Genes, hormônios, neurotransmissores, nutrientes celulares, substâncias químicas, auto-estima, pensamentos, personalidade, crenças, reações emocionais, conflitos inconscientes, fatores sócio-culturais e ambientais, entre outros, podem predispor o indivíduo a desenvolver depressão   (TEODORO, 2010, pag. 20). 

Contudo, é necessário estar atento, pois há diferença entre depressão e tristeza:

Tristeza: reação emocional normal a várias situações desagradáveis, como ser demitido do emprego, reprovado em algum teste ou perder um parente. Após 6 a 8 semanas e sem intervenções médicas ou psicoterápicas, a pessoa volta ao normal.

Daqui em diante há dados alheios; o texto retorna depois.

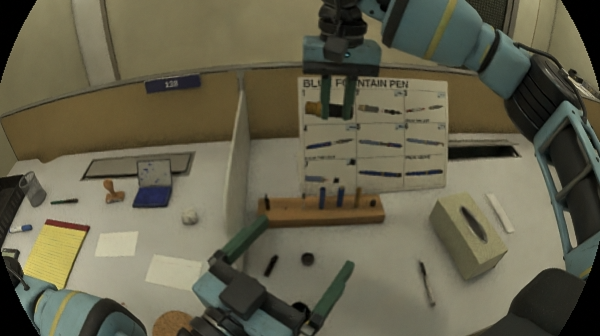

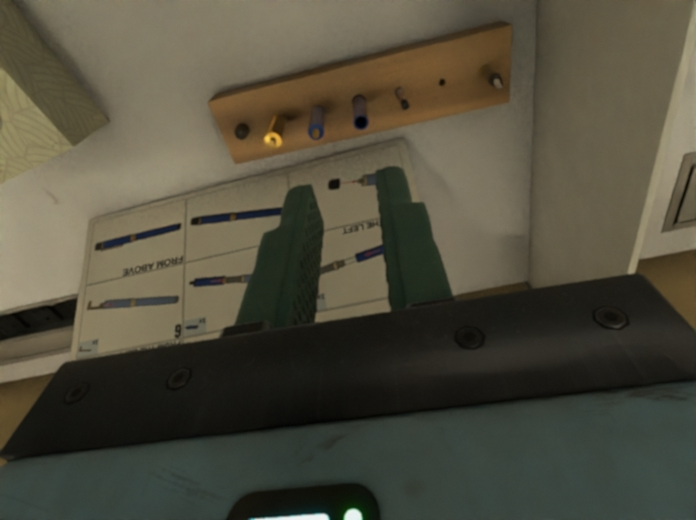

Depressão: é mais intensa, angustiante, seguida por autodesvalorização e desmotivação, que arrasta por meses ou anos e compromete a vida pessoal, social, profissional e familiar do deprimido.

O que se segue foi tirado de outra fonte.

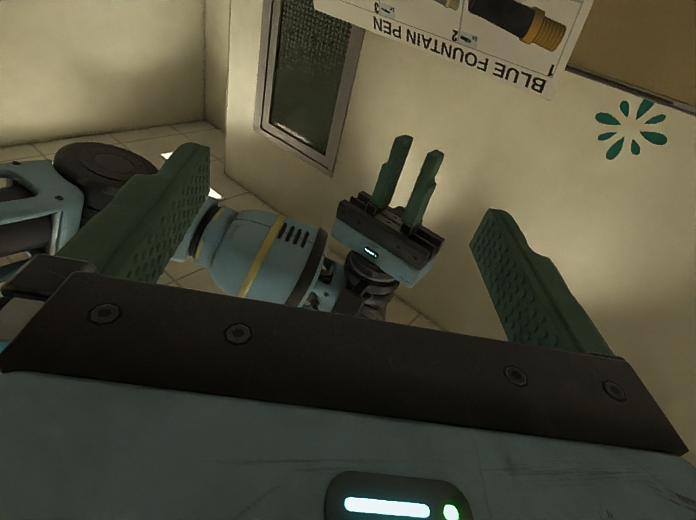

Paciente e pessoas com quem convive, muitas vezes não percebem as causas da doença, por envolver conteúdos inconscientes e processos psicológicos e orgânicos complicados. É necessário o apoio especializado de médicos e psicólogos.

Você sabia? 
A depressão é a principal causa de problemas de saúde e deficiência em todo o mundo. De acordo com a OMS, mais de 300 milhões de pessoas vivem com depressão, um aumento de mais de 18% entre 2005 e 2015. 

A falta de apoio às pessoas com transtornos mentais, juntamente com o medo do estigma, dificultam o acesso ao tratamento que necessitam para viver uma vida saudável e produtiva.

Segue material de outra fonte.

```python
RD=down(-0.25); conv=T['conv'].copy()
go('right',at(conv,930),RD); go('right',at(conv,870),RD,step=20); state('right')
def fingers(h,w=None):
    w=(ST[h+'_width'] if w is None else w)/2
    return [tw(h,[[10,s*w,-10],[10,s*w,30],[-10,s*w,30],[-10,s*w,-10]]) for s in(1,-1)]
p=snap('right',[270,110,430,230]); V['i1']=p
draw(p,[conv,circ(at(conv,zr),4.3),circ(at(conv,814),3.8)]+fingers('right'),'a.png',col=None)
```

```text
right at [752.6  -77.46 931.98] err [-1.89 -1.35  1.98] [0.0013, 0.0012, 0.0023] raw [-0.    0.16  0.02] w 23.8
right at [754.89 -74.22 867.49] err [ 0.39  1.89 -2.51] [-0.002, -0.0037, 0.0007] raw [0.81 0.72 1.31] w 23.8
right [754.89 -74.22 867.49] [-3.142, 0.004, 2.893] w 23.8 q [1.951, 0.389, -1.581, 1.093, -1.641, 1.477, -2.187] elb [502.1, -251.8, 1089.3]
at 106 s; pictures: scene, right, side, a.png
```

A taxa de suicídios atribuída à depressão aumentou, apesar dos esforços em estabelecer e manter centros de prevenção e suicídio em todo o território nacional.
Drogas antidepressivas custam menos dinheiro que a psicoterapia, porém não funcionam para todos os pacientes deprimidos, dos quais apenas em torno de 60 a 65% respondem aos medicamentos de forma eficaz (BECK, 1997).

Saiba mais:



A boa notícia é que existem tratamentos eficazes para depressão moderada e grave. Profissionais de saúde podem oferecer tratamentos psicológicos, como ativação comportamental, terapia cognitivo-comportamental com técnicas estruturadas e psicoterapia interpessoal ou medicamentos antidepressivos.

Depressão não é frescura, procure ajuda!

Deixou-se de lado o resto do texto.